Not eloquence, as last Sunday’s walk and drive produced, but fiction, freefalling from the mind in science fiction genre.
Mother first, confirming yes, the deer have eaten from the pot of Johnny-Jump-ups. Busy day up there today, as gardeners tend the plots for those no longer able. It is Spring Cleaning day at the cemetery. Stan Makowski comes while I am there, to visit his wife, Jennie, here since 1997 and my mother’s neighbor for two years next week. Mr. Makowski is the father of a girl I went to grammar school with, but here in our church graveyard everyone knows everyone or at the very least, someone from the family, and they say hello, at least the ones who walk around; the others pretend to sleep but may be listening in so we speak softly and respectfully polite. We talk about petunias he has planted, and begonias, he claims, the deer will not eat either. He also says, that like my father, he still sees her; says it happens all the time for those that bound together here on earth. But just a glimpse; ghosts like to move from room to room and you only catch them in the hallways, in the corner of your eye, in the deep down center of your mind.

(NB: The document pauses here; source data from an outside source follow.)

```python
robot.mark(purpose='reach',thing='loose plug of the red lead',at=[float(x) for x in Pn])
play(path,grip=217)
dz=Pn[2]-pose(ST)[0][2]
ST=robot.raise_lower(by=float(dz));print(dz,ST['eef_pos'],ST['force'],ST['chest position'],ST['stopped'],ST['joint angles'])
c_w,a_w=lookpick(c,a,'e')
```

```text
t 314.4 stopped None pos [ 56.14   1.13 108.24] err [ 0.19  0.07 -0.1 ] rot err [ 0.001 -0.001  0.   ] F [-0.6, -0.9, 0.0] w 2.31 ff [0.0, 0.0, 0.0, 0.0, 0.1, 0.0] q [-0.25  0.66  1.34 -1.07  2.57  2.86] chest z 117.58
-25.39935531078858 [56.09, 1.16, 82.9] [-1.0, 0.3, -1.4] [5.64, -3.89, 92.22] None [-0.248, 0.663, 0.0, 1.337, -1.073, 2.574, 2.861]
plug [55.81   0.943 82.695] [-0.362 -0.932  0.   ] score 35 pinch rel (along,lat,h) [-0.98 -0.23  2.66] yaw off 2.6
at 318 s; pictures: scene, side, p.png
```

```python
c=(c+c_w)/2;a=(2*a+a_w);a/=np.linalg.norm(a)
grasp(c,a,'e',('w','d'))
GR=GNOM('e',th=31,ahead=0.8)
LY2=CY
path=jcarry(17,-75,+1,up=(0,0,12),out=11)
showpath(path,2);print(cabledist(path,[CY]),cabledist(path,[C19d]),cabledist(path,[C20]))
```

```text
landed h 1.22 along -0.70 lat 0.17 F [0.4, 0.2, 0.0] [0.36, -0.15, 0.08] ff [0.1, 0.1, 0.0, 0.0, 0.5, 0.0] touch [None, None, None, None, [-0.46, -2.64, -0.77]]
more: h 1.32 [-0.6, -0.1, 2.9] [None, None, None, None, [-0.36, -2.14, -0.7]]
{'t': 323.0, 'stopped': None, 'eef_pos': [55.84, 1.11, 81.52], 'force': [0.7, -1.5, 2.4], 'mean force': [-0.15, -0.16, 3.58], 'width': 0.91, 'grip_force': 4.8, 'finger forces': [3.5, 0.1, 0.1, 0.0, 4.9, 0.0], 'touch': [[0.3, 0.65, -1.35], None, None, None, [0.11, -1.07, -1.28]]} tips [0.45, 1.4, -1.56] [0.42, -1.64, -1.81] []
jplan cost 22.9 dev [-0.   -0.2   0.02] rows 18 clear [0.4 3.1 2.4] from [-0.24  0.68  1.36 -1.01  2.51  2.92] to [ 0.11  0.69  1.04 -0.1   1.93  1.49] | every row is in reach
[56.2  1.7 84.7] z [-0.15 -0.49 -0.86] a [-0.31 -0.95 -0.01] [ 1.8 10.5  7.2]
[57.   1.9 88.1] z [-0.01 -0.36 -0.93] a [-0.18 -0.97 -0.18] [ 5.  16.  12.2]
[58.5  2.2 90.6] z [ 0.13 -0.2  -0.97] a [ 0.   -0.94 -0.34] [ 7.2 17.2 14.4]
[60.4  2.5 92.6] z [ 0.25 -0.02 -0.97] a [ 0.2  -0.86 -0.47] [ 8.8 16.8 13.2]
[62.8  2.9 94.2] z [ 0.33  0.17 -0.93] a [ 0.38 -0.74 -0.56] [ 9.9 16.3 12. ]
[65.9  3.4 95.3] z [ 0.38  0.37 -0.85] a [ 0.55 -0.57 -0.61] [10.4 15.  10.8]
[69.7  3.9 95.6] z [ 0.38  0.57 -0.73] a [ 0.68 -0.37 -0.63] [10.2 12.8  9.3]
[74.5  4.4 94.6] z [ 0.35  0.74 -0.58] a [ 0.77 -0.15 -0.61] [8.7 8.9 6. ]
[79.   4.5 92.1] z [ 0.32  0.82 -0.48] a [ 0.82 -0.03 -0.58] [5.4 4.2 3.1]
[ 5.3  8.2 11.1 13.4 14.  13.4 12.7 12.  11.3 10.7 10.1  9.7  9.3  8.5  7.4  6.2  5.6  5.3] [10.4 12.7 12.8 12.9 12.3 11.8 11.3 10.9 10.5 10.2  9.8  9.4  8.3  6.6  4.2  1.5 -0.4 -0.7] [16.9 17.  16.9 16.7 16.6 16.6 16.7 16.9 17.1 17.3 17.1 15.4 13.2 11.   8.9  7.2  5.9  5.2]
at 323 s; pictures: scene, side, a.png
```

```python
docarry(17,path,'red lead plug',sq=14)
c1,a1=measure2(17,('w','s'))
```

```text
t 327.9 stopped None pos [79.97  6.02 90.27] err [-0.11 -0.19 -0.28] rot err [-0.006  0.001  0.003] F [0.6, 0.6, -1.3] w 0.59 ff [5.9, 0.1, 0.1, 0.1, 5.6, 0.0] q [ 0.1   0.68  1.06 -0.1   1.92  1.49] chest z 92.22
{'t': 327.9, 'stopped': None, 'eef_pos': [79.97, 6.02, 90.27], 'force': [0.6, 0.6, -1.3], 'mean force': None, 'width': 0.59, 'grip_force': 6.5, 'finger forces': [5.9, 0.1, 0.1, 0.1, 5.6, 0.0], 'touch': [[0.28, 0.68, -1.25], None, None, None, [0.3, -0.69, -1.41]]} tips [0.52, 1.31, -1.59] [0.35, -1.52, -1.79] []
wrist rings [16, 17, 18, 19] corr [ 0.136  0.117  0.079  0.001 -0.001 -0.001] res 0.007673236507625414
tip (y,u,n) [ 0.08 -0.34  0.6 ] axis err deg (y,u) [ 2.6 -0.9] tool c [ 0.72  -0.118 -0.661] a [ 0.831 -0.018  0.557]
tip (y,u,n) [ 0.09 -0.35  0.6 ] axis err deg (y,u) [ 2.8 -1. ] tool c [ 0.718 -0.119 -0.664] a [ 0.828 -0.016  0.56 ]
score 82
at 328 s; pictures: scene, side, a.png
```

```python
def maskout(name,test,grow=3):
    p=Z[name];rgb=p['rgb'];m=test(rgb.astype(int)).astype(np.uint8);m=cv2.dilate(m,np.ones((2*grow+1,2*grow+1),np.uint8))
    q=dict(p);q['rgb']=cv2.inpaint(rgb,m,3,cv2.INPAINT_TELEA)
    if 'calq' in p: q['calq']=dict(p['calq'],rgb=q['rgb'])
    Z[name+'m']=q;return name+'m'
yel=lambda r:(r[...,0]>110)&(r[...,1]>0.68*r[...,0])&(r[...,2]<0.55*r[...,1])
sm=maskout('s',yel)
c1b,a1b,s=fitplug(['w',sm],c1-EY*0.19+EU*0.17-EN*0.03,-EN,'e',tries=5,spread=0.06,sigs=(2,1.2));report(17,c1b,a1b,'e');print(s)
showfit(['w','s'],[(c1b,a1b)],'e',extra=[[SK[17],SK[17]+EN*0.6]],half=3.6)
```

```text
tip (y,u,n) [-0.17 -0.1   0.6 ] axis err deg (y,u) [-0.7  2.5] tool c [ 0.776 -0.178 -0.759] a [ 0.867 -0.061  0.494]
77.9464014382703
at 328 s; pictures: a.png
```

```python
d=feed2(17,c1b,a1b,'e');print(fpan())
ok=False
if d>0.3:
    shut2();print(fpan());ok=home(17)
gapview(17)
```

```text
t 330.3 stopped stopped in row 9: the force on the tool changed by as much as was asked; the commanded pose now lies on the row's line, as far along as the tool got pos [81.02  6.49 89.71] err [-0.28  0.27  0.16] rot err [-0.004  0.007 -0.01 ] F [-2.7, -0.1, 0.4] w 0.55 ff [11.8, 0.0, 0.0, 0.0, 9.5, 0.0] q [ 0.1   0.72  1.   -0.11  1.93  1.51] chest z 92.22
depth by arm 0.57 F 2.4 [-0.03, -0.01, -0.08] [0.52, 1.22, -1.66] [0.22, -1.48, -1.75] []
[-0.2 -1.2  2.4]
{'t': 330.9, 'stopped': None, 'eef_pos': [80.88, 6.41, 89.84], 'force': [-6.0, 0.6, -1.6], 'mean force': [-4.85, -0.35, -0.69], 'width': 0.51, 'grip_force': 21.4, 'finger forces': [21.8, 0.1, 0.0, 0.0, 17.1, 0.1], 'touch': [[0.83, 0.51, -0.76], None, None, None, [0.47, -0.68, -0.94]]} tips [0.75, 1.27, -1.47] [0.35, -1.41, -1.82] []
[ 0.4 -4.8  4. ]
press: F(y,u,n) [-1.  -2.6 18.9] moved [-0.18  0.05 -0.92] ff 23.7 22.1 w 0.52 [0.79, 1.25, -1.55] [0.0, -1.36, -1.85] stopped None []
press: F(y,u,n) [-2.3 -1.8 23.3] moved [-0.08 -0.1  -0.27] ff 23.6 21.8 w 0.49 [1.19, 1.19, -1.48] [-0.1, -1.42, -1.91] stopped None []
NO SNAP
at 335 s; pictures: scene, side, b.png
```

Then Dad, and two garden tractors sit half assembled in the garage. I knew this would be my job today, and resigned myself to it upon my sister’s warning that despite what was decided last fall, a new tractor to replace his old beloved, he was determined to make Old Red run again. Before I tackle the mechanical, I do a daughter thing, and make bacon and eggs for brunch. It puts us in a better mood. Then out we go, and he jacks up the tractor while I voice in tempered tones my mother’s worried remonstrations that she must have stuck inside my head before I left her to her rest and nibbling deer.
Reluctantly, I lay down on the driveway with my hands beneath the mower hovering inches above my face. One eye on the drive belt with the other ever watchful of the dangling ignition key, my father just as eager to “let’s just try it” whether his youngest child is helpless underneath or not. And I learn much more than how to tease a willful engine into life; I would not be the youngest, he is saying, if their wish to have one more had been successful. Nice, I think; a boy, it would have been a boy and he’d be lying underneath this tractor now instead of me.
Oh joy of joy I get one started after jumping its reluctant battery, and take off at rabbit speed across his lawn. I smile at him through gritted teeth as I fly by, trying to understand what he is shouting and shouting back at him that I can’t slow the damn thing down. He is pointing behind me, but I am more concerned with not running into the garden and the wall of stones he built behind it. I twist the wheel and make a U-turn, then I see it. The swath of grass I have pulled out by its roots and quickly find the lever that raises the mower deck and find the turtle on the throttle at the very same time to ease back to solid pavement, this noisy grinding giant that I hate and drove because I was more worried for my father than myself. He doesn’t know how much I hate the sound of loud and moving engines. I wouldn’t tell him for the world.
But batteries are stubborn, and I find one must be taken home and recharged. The other mower runs but doesn’t mow. I need to leave because my mind feels quite as shaven as the path I made across my father’s lawn. I say goodbye as he points and tells me that he’ll think of me each time he looks outside. Driving home, unwinding and unknotting all the separate nerve ends of my system, I see my hands upon the steering wheel, and know that I have been in the Twilight Zone, for surely there is proof: my fingernails and fingers black with motor grease.
You’ve spun a beauty here. Thank you.
What a daughter! A story well told and leaving me spinning.
Thank you; very often truth is story enough.
Excellent piece of writing. Honest voice and just a pleasure to read. Thank you.
Thank you, Owen. My dad provides a wealth of story through our emotional ties and experiences. I think as a writer I’m learning that you don’t need to visit foreign lands in your mind to find gold.